|
Не могла больше терпеть я страх и жалость — у меня на чердаке и веревка была уже привязана... Да, тарелка вдребезги, мать схватила припасенные розги, профессором рекомендованные, заголила меня... Но как увидела зеленые пятна, так губы у нее запрыгали, сморщились брезгливо, отшвырнула она и меня, и прутья...
— Убирайся из дому,— кричит,— гадина противная!
Я — бежать, вернулась к ночи, заползаю в дом — а они с отцом пьют, вторую бутылку водки кончают. Раньше не пила она, а тут надо же. До глубокой ночи пили, я не спала. Наверно, о многом они поговорить хотели и раз сто начинали даже, но хмель им мешал. В конце концов перестали они друг друга понимать.
· Послушай, что я скажу,— начинает один.
· Да не в том же дело,— перебивает другой.
· Как ты не понимаешь,— говорит один.
· Послушай, что я скажу,— перебивает другой.
· Да не в этом же дело.
· Как ты не понимаешь!
· Нет, но это же просто!
· Ты послушай меня!
· Ты вспомни, как это было!
· И все-таки я все тебе скажу!
И все в таком духе бормочут, мычат, пыхтят, а кажется им, что разговаривают...
Наконец затихли, легли, бросив стол неубранным, но вскоре мать начала ругаться и называть отца пьяным мерином, а Шунгит вдруг захрапел.

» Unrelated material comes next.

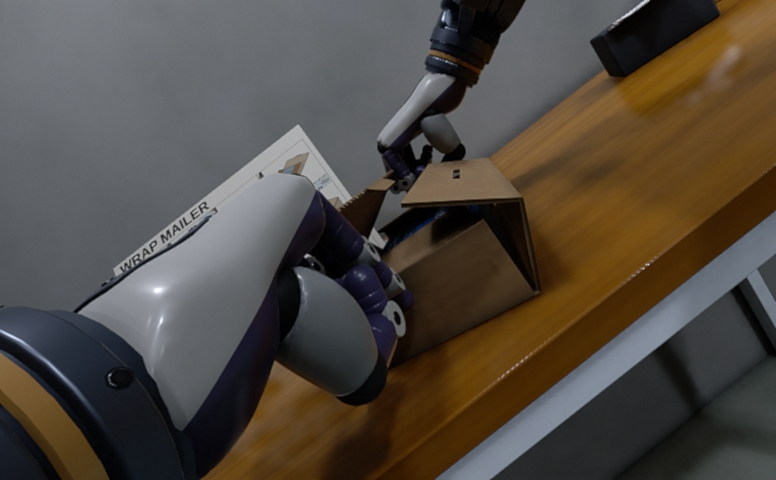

С той ночи мать пила все чаще и чаще, на меня никакого внимания не обращала — не то что бить, а и замечать перестала. Отец вышел на пенсию, совсем спился, ему, как ветерану войны, шли льготы, однажды даже на курорт его послали, но Шунгит пил и на курорте. У матери появились поклонники, она ведь у меня красивая. Тебе бы понравилась — между прочим, сверстники вы с ней, надо же. Так я и не узнаю никогда, как бы ее жизнь сложилась, не покрасься я тогда сдуру и дай ей принять лекарство, в котором она нуждалась...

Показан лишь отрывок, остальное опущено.